The fair funding review is now desperately needed to direct the finite government funding to those areas that have the greatest need as well reintroducing resource equalisation to provide a counterbalance to differential abilities to raise council tax. Alongside fairer funding, greater certainty will be achieved by the re-establishment of four-year settlements.
Social Care
Others can do a much better job of explaining the need for progress on health and social care reform. I will just add that from a financial resilience point of view, it is no coincidence that the two section 114s to date, and the majority of capitalisation directions, will be from authorities that, among other things, are trying to manage social care pressures.
Capital Health
Northamptonshire and Croydon issued section 114 notices at the point when there were insufficient usable revenue reserves to make up for their budget shortfalls. The depletion of these reserves is an effect though, the cause of which is a complex combination of policies, decisions, actions and external factors. In terms of capital health, both Northamptonshire and Croydon have the highest debt to asset ratio of their authority types and servicing high levels of debt has clearly added to revenue pressures.
Capital health is an under-developed area. It is not sufficient to simply look at external borrowing and interest expense as determinants of resilience but rather take a deeper dive into the mechanics of the capital financing requirement and its relationship with asset values and the equity shown in the unusable reserves on the balance sheet. I, for one, will take up CIPFA’s invitation to improve the prudential framework and will be suggesting wider ranging measures than are currently used.
Commercialisation
And finally, one of the most contentious and widely reported issues in local government finances is the issue of commercialisation and particularly commercial property acquisition. Blaming these activities for poor financial resilience, whilst perhaps convenient, would be inaccurate, just as it would be complacent to use the often-reported deals gone wrong as a proxy for all commercial activity.

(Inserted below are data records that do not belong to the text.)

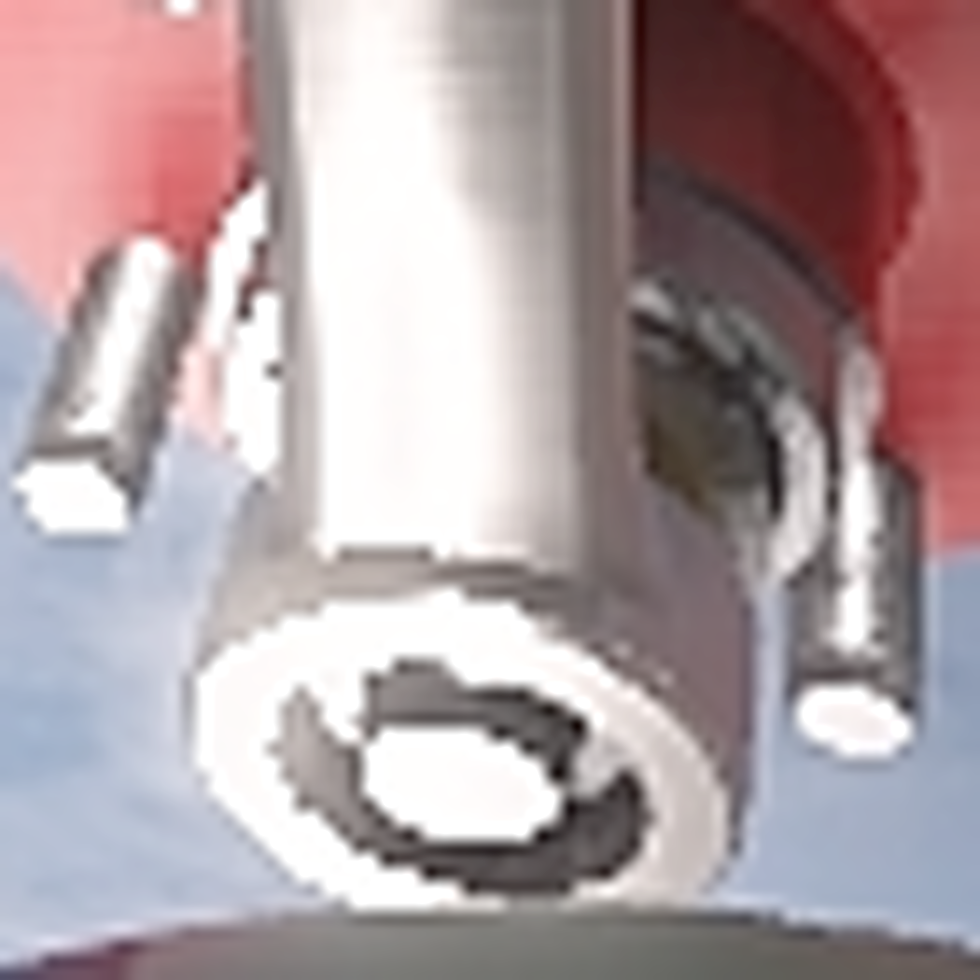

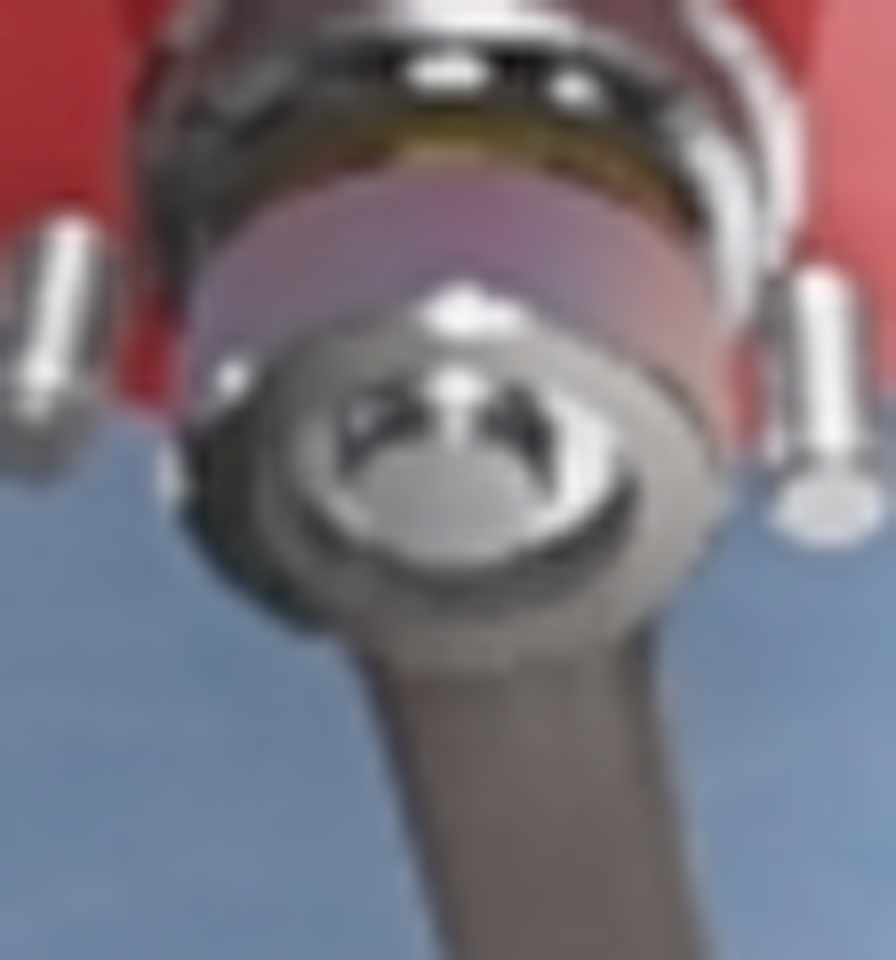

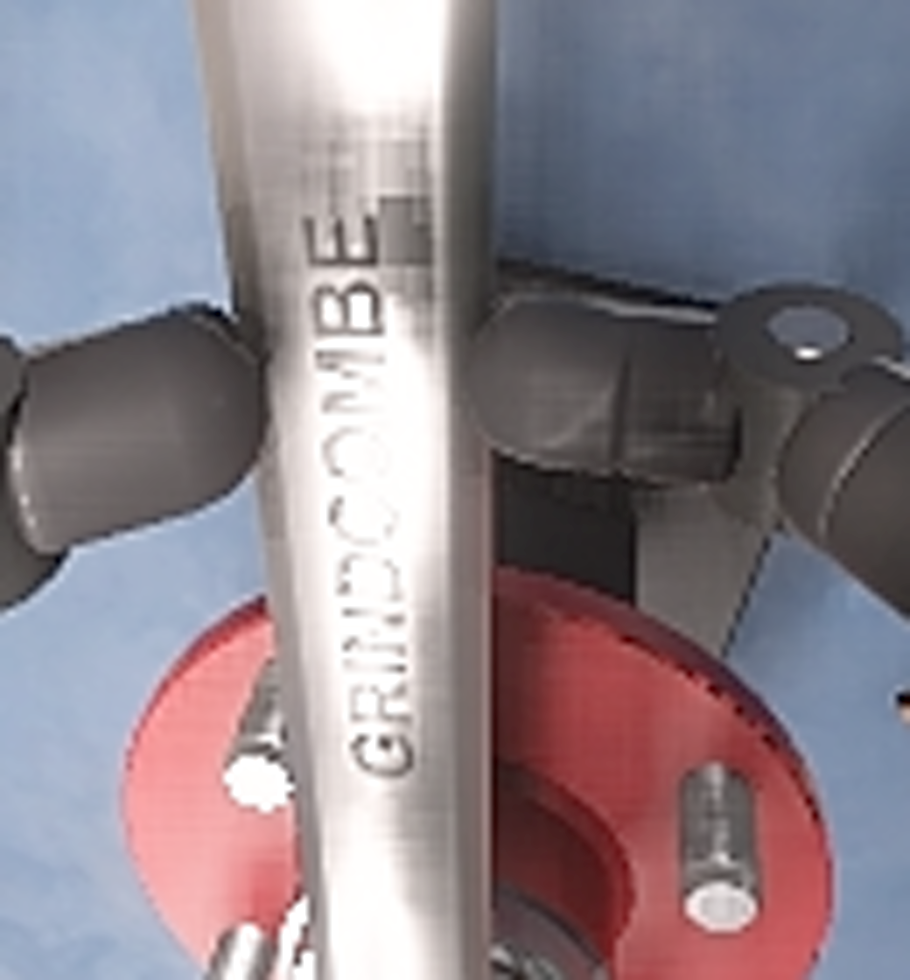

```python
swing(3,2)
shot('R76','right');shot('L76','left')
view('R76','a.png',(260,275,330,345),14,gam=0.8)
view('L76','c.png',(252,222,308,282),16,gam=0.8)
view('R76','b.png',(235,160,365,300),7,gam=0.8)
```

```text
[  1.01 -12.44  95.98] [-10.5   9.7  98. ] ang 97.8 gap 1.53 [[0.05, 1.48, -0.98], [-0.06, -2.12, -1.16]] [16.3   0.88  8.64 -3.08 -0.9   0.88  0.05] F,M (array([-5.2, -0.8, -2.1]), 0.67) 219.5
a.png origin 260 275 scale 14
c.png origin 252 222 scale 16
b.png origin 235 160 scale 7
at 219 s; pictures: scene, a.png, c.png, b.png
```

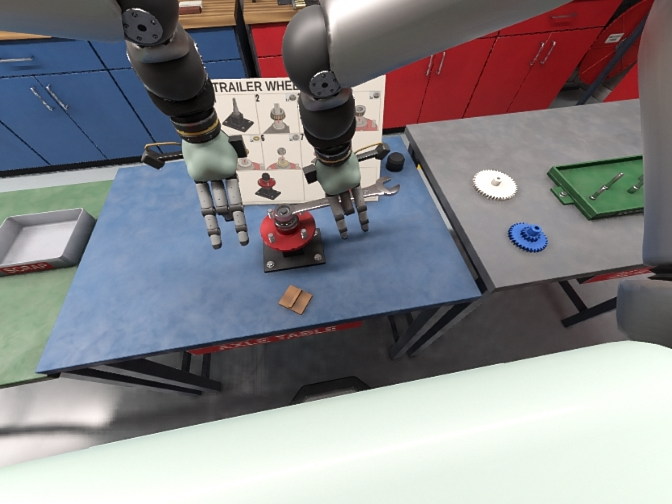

A review of Croydon’s problems reveals that social care problems contributed to a worsening financial position over a number of years; poor commercial decisions hastened the section 114 notice.

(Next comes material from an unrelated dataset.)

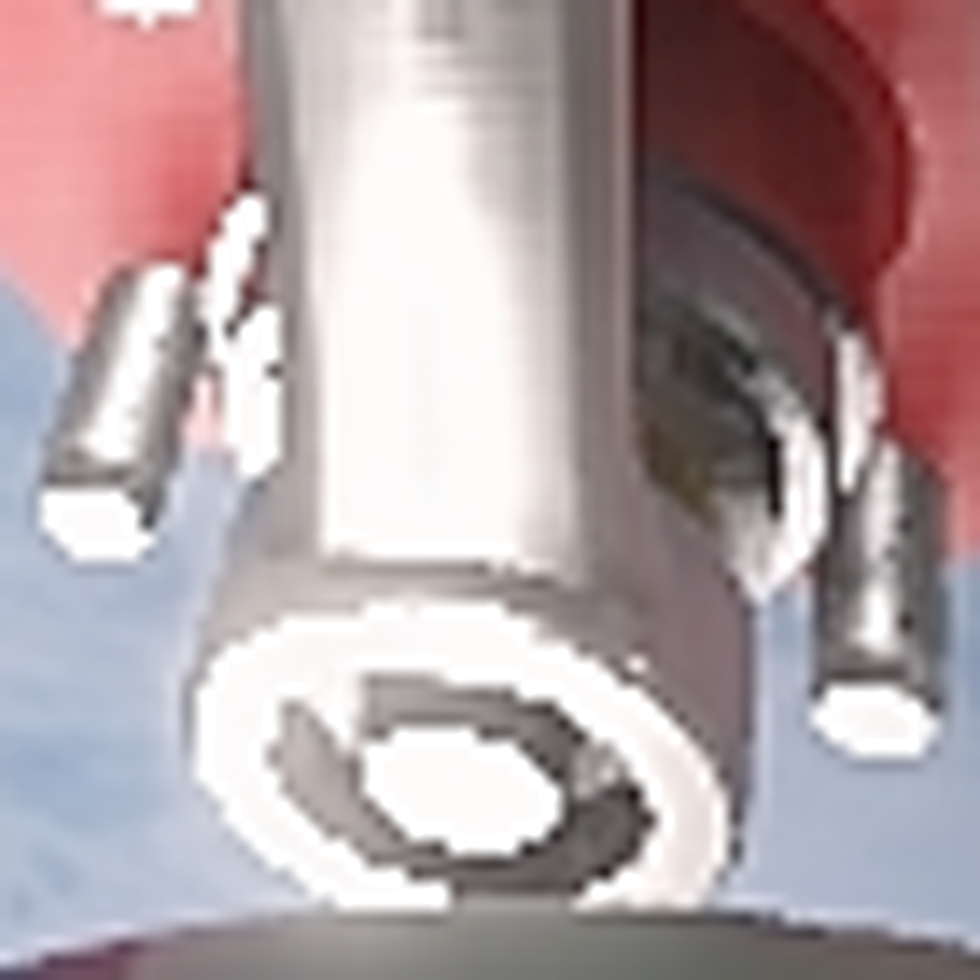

But for each example of poor decision making, there are many more authorities which have taken a more responsible approach to commercialisation ensuring that decisions are backed by sound business cases, with appropriate levels of due diligence, governance and significant subsequent monitoring and management.
I would like to see the government acknowledge and support sound commercial decisions as a viable alternative to the management of decline given funding reductions. I would also like to see a prudential framework which incorporates commercialisation but does so appropriately, recognising, managing and minimising the increased risks so that councils can make commercial decisions which are prudent, affordable and sustainable.
As we await the next round of capitalisation directions, there is so much more that the sector and government can do to ensure that councils regain a secure and sustainable financial footing which will help them to contribute to an aim that we can all sign up to, which is to build back better.
Dan Bates is the finance specialist at Local Government Improve. He has particular interests in fair funding, local government financial resilience and capital health.